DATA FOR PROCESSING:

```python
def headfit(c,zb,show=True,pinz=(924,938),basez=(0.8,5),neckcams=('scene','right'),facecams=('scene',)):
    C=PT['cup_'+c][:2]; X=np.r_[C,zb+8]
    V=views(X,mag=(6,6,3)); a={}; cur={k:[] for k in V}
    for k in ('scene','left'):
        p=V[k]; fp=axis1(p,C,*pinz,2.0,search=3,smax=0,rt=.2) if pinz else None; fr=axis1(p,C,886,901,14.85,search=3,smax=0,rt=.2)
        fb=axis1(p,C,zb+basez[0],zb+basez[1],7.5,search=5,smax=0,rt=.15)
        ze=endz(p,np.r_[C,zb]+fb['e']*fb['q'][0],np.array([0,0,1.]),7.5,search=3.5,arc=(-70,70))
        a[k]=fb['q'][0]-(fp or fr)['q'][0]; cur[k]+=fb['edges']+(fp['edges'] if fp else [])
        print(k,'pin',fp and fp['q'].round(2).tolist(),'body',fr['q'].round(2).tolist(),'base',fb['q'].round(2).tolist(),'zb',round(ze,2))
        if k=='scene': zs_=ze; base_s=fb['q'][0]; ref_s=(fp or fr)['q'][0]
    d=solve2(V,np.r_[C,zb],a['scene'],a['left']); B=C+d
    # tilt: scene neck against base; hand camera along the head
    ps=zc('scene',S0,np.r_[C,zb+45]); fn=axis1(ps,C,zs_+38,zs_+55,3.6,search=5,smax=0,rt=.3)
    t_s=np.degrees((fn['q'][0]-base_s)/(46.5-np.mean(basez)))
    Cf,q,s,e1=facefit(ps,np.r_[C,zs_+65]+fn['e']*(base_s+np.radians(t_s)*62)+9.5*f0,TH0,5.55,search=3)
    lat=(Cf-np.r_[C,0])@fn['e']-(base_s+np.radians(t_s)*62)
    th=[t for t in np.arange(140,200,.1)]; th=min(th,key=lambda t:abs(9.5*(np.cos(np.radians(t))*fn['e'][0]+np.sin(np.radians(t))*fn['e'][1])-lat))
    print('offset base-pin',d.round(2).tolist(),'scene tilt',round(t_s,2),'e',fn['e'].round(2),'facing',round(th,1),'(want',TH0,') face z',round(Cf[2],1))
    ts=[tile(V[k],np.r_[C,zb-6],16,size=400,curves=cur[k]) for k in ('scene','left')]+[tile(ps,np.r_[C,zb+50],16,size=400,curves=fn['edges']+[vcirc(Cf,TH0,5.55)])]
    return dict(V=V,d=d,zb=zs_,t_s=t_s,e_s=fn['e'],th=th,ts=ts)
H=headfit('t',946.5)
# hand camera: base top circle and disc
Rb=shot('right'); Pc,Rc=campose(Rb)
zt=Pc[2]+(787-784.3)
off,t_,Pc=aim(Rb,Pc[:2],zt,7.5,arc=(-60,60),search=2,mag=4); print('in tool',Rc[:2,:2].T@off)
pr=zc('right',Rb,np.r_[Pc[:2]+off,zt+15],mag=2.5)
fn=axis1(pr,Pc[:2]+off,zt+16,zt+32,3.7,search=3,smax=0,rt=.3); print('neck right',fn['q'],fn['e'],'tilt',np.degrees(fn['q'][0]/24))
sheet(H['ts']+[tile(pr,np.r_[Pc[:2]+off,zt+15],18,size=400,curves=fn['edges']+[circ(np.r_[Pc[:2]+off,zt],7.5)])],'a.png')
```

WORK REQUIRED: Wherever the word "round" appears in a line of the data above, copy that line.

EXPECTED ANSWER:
        print(k,'pin',fp and fp['q'].round(2).tolist(),'body',fr['q'].round(2).tolist(),'base',fb['q'].round(2).tolist(),'zb',round(ze,2))
    print('offset base-pin',d.round(2).tolist(),'scene tilt',round(t_s,2),'e',fn['e'].round(2),'facing',round(th,1),'(want',TH0,') face z',round(Cf[2],1))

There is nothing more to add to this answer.